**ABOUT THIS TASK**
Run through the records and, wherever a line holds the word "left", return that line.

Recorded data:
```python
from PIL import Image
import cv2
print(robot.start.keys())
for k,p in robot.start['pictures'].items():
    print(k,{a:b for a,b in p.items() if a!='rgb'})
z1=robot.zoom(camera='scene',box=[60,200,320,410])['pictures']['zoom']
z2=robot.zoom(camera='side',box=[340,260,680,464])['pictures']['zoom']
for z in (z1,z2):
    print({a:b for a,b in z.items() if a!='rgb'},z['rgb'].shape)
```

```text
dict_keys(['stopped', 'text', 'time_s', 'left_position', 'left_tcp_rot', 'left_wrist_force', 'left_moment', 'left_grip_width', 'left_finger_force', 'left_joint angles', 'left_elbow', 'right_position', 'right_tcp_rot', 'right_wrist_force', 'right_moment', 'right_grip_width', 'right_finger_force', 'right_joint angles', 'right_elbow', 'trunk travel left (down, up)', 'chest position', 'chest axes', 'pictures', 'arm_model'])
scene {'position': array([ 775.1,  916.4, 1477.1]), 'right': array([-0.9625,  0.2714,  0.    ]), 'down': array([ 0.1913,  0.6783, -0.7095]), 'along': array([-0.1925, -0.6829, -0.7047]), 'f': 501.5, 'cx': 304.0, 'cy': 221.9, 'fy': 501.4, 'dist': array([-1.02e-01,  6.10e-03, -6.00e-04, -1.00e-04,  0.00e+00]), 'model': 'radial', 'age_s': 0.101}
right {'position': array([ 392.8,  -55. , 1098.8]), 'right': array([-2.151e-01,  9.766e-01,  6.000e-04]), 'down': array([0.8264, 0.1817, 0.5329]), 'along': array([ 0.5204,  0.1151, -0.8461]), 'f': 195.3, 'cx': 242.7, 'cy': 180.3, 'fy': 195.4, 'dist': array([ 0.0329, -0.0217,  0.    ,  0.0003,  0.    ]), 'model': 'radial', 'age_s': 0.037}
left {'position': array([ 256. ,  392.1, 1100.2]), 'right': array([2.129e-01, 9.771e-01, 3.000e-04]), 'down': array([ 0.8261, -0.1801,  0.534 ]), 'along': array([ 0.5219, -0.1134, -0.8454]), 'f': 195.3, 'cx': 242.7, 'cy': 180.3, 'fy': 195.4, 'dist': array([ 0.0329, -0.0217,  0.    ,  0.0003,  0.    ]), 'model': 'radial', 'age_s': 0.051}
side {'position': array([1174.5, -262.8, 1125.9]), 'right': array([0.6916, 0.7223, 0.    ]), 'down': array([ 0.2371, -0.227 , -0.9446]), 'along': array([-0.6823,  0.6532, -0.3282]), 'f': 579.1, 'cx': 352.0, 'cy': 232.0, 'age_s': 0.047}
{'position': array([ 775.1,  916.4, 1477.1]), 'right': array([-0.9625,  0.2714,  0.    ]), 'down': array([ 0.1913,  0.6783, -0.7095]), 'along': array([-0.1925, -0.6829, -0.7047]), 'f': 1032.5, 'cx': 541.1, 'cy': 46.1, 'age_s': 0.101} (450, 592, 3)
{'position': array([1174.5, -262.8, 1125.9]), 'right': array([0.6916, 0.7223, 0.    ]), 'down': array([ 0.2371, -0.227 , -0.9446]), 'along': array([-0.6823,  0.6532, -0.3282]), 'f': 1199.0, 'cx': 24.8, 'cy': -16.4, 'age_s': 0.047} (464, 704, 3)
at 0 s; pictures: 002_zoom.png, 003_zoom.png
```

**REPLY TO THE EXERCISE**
dict_keys(['stopped', 'text', 'time_s', 'left_position', 'left_tcp_rot', 'left_wrist_force', 'left_moment', 'left_grip_width', 'left_finger_force', 'left_joint angles', 'left_elbow', 'right_position', 'right_tcp_rot', 'right_wrist_force', 'right_moment', 'right_grip_width', 'right_finger_force', 'right_joint angles', 'right_elbow', 'trunk travel left (down, up)', 'chest position', 'chest axes', 'pictures', 'arm_model'])
left {'position': array([ 256. ,  392.1, 1100.2]), 'right': array([2.129e-01, 9.771e-01, 3.000e-04]), 'down': array([ 0.8261, -0.1801,  0.534 ]), 'along': array([ 0.5219, -0.1134, -0.8454]), 'f': 195.3, 'cx': 242.7, 'cy': 180.3, 'fy': 195.4, 'dist': array([ 0.0329, -0.0217,  0.    ,  0.0003,  0.    ]), 'model': 'radial', 'age_s': 0.051}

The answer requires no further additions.